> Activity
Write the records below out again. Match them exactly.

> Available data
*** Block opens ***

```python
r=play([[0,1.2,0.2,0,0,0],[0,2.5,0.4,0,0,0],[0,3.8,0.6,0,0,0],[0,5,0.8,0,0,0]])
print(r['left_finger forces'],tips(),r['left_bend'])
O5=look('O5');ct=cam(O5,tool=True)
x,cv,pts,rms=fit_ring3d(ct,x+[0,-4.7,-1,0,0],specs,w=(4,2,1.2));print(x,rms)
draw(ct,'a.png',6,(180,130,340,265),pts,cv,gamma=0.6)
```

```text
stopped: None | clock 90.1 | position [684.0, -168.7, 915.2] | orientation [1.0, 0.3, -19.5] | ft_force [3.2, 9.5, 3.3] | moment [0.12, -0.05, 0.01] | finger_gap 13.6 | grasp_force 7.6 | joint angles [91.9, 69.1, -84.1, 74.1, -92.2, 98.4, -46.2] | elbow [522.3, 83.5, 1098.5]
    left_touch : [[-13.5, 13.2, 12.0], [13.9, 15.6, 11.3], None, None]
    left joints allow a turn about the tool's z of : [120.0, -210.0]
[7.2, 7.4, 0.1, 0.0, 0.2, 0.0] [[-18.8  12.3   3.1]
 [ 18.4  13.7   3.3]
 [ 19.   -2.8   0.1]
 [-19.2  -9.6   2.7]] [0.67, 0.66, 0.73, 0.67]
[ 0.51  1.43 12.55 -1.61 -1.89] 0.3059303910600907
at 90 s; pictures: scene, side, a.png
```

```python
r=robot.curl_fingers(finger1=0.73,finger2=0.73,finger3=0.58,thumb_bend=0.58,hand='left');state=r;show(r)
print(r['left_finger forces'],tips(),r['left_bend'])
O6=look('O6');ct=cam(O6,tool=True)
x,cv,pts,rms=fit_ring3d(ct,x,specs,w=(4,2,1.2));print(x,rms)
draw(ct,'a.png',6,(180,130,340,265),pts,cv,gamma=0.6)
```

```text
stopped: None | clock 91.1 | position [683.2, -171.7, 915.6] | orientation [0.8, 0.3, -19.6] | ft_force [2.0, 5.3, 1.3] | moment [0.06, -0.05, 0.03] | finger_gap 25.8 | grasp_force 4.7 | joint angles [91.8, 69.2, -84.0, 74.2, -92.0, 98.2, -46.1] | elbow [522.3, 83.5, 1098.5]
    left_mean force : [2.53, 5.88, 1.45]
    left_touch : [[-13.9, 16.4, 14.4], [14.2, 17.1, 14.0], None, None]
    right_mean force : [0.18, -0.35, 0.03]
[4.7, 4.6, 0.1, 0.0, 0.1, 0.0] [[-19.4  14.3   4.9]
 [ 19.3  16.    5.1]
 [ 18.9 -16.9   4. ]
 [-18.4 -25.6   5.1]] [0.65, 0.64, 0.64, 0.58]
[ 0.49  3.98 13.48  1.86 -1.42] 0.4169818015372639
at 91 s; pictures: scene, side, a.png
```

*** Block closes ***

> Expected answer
```python
r=play([[0,1.2,0.2,0,0,0],[0,2.5,0.4,0,0,0],[0,3.8,0.6,0,0,0],[0,5,0.8,0,0,0]])
print(r['left_finger forces'],tips(),r['left_bend'])
O5=look('O5');ct=cam(O5,tool=True)
x,cv,pts,rms=fit_ring3d(ct,x+[0,-4.7,-1,0,0],specs,w=(4,2,1.2));print(x,rms)
draw(ct,'a.png',6,(180,130,340,265),pts,cv,gamma=0.6)
```

```text
stopped: None | clock 90.1 | position [684.0, -168.7, 915.2] | orientation [1.0, 0.3, -19.5] | ft_force [3.2, 9.5, 3.3] | moment [0.12, -0.05, 0.01] | finger_gap 13.6 | grasp_force 7.6 | joint angles [91.9, 69.1, -84.1, 74.1, -92.2, 98.4, -46.2] | elbow [522.3, 83.5, 1098.5]
    left_touch : [[-13.5, 13.2, 12.0], [13.9, 15.6, 11.3], None, None]
    left joints allow a turn about the tool's z of : [120.0, -210.0]
[7.2, 7.4, 0.1, 0.0, 0.2, 0.0] [[-18.8  12.3   3.1]
 [ 18.4  13.7   3.3]
 [ 19.   -2.8   0.1]
 [-19.2  -9.6   2.7]] [0.67, 0.66, 0.73, 0.67]
[ 0.51  1.43 12.55 -1.61 -1.89] 0.3059303910600907
at 90 s; pictures: scene, side, a.png
```

```python
r=robot.curl_fingers(finger1=0.73,finger2=0.73,finger3=0.58,thumb_bend=0.58,hand='left');state=r;show(r)
print(r['left_finger forces'],tips(),r['left_bend'])
O6=look('O6');ct=cam(O6,tool=True)
x,cv,pts,rms=fit_ring3d(ct,x,specs,w=(4,2,1.2));print(x,rms)
draw(ct,'a.png',6,(180,130,340,265),pts,cv,gamma=0.6)
```

```text
stopped: None | clock 91.1 | position [683.2, -171.7, 915.6] | orientation [0.8, 0.3, -19.6] | ft_force [2.0, 5.3, 1.3] | moment [0.06, -0.05, 0.03] | finger_gap 25.8 | grasp_force 4.7 | joint angles [91.8, 69.2, -84.0, 74.2, -92.0, 98.2, -46.1] | elbow [522.3, 83.5, 1098.5]
    left_mean force : [2.53, 5.88, 1.45]
    left_touch : [[-13.9, 16.4, 14.4], [14.2, 17.1, 14.0], None, None]
    right_mean force : [0.18, -0.35, 0.03]
[4.7, 4.6, 0.1, 0.0, 0.1, 0.0] [[-19.4  14.3   4.9]
 [ 19.3  16.    5.1]
 [ 18.9 -16.9   4. ]
 [-18.4 -25.6   5.1]] [0.65, 0.64, 0.64, 0.58]
[ 0.49  3.98 13.48  1.86 -1.42] 0.4169818015372639
at 91 s; pictures: scene, side, a.png
```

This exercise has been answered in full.